La mejora genética de árboles es un proceso difícil que requiere mucho trabajo para hacer los cruces, esperar mucho tiempo hasta que fructifique cada generación, y muchos terrenos donde hacer las plantaciones experimentales. Para poner en marcha este ambicioso programa de mejora genética Burnham y sus colegas crearon en 1983 la Fundación del Castaño Americano (FCA). En la actualidad cuenta con 586 plantaciones experimentales distribuidas por toda el área del castaño y 6.000 voluntarios que dedican unas 50.000 horas al año a colaborar con los científicos en las tareas de polinización manual, recogida de semillas, plantaciones, inoculación del hongo, selección y cultivo de plantones [4].

Técnico de la fundación FCA polinizando un castaño resistente al chancro (Foto: Leslie Middleton).

Aplicando las nuevas técnicas de genética molecular se podría introducir un gen de tolerancia al chancro, manteniendo el genoma completo del castaño americano y sus características típicas, evitando así el problema asociado a las hibridaciones con especies asiáticas, de aspecto tan diferente. Un equipo de la Universidad de Nueva York ha probado con el gen de la oxalato oxidasa (OxO) que detoxifica el oxálico, producido por el hongo para matar las células del árbol y facilitar su invasión. Así, insertando un gen OxO del trigo (que ha evolucionado esta defensa natural) se obtienen castaños transgénicos que resisten el chancro. Ya se han producido los primeros castaños resistentes que esperan en plantaciones experimentales el permiso de las autoridades federales para ser llevados al bosque. Sin embargo, estas técnicas cuentan con la oposición de los ecologistas que consideran a los castaños transgénicos «innecesarios, indeseables e impredecibles por su posible impacto ambiental», a diferencia de los castaños resistentes obtenidos por cruces tradicionales.

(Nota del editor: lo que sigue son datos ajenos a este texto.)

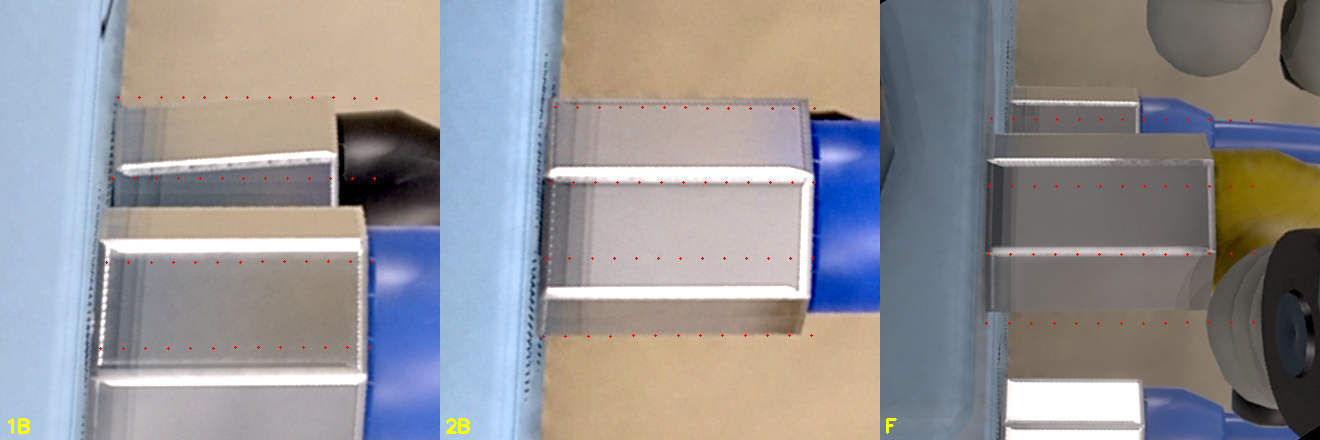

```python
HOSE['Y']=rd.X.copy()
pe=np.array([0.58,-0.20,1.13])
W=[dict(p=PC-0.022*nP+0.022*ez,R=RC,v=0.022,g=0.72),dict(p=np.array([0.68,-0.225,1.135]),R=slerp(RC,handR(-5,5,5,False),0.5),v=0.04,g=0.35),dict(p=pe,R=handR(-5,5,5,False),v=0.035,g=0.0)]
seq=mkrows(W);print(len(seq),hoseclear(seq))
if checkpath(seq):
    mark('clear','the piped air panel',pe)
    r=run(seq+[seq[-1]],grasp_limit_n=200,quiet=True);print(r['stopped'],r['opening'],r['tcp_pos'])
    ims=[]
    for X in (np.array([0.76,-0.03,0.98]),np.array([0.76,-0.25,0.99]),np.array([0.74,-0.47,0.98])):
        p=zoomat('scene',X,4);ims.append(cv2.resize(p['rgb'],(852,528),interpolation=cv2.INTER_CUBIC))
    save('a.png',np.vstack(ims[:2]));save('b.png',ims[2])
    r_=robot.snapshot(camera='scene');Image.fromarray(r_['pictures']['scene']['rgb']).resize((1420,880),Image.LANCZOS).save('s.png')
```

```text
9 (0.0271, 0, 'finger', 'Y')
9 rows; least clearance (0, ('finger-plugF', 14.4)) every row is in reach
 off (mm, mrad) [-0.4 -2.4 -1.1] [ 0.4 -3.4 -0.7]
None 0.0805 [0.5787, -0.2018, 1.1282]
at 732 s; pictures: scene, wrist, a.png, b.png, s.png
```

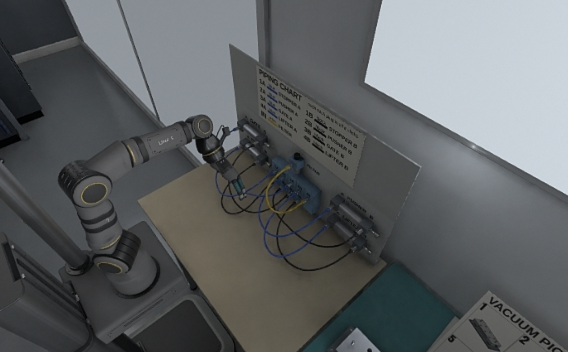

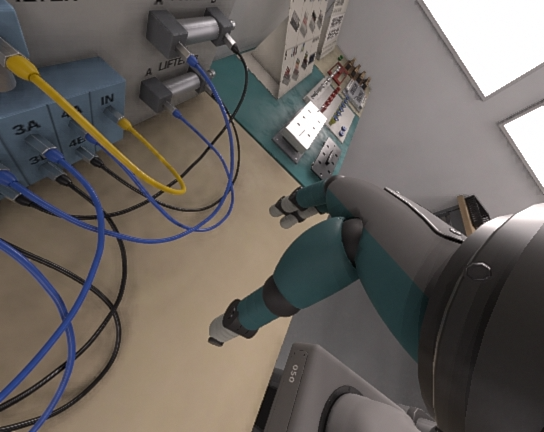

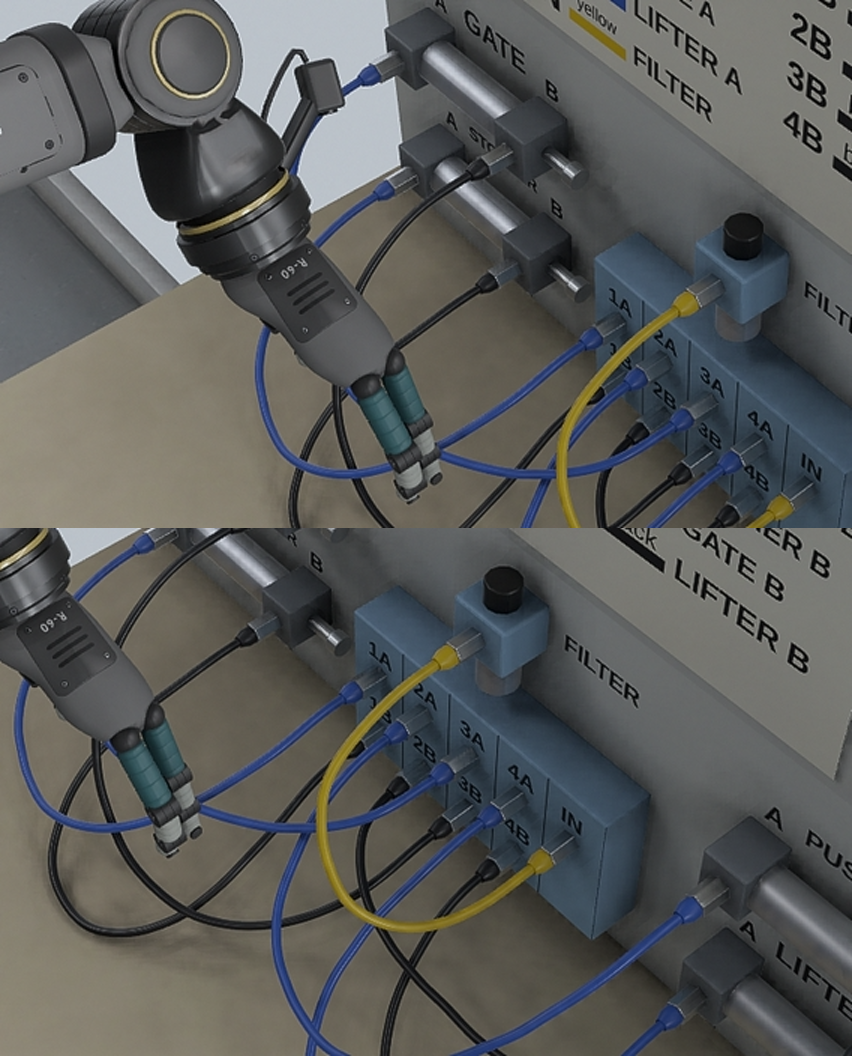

En 1936 el poeta americano Robert Frost (1874-1963) escribió un poema que sería una premonición o un deseo [5].

¿Terminará el chancro con el castaño?
Los granjeros apuestan que no.
Se mantiene latente en las raíces
y hacia arriba surgen nuevo brotes.
Todavía vendrá otro parásito
para acabar con el chancro.

Efectivamente, al hongo del chancro le llegó su propio parásito que también vino de oriente, pero con parada en Europa. Las primeras infecciones de chancro en los castaños europeos (Castanea sativa) se detectaron cerca de Génova, en 1938. La especie europea parecía menos sensible al chancro que la americana. Un fitopatólogo italiano descubrió en 1950 una cepa del hongo que no era letal y la llamó «hipovirulenta». Posteriormente se descubrió que se trataba un virus, identificado como CHV1 (Cryphonectria hypovirus 1), que infecta al hongo y lo debilita. Actualmente se investiga el potencial del virus CHV1 para el control biológico del hongo en el castaño americano, aunque existen dificultades en la transmisión del virus debido a la diversidad genética del hongo y su incompatibilidad vegetativa.

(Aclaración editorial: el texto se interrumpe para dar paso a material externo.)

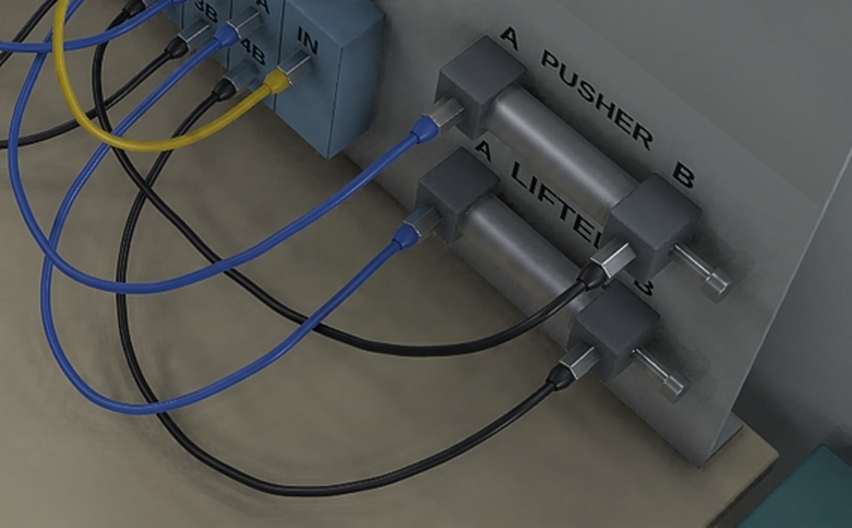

Miles de entusiastas voluntarios agrupados en la Fundación del Castaño Americano dedican cada año su trabajo y esfuerzo a un objetivo: obtener poblaciones de castaño que estén adaptadas a las condiciones locales, que tengan suficiente resistencia al hongo del chancro para sobrevivir y suficiente variabilidad genética para evolucionar. La visión de futuro es que los castaños gigantes vuelven a dominar los bosques de los Apalaches, y cada otoño alfombren el suelo con sus brillantes castañas nutritivas. Aunque haya que esperar unos 300 años.
___________________
[1] Lang, P., Dane, F., Kubisiak, T. L. y Huang, H. (2007). Molecular evidence for an Asian origin and a unique westward migration of species in the genus Castanea via Europe to North America. Molecular phylogenetics and evolution, 43: 49-59.

[2] Cita tomada del ensayo «The dispersion of seeds» escrito poco antes de su muerte en 1862; editado y publicado en 1993 por Bradley P. Dean con el título Faith in a seed. The dispersion of seeds and other late Natural History writings, Island Press, pág. 126.

[3] Susan Freinkel (2007), American chestnut. The life, death, and rebirth of a perfect tree, University of California Press. Una excelente narración de la crisis ecológica del castaño americano, escrita por una periodista; destacan las descripciones del perfil humano de los personajes involucrados en la historia. La cita de W.A. Murrill en pág. 31, la del Jefe de Servicio Forestal en pág. 80; la del «asesino perfecto» en pág. 109.

[4] Steiner, K.C., J.W. Westbrook, F.V. Hebard, L. L. Georgi, W.A. Powell, S.F. Fitzsimmons (2016). Rescue of American chestnut with extraspecific genes following its destruction by a naturalized pathogen. New Forests (publicado en línea 10 diciembre 2016).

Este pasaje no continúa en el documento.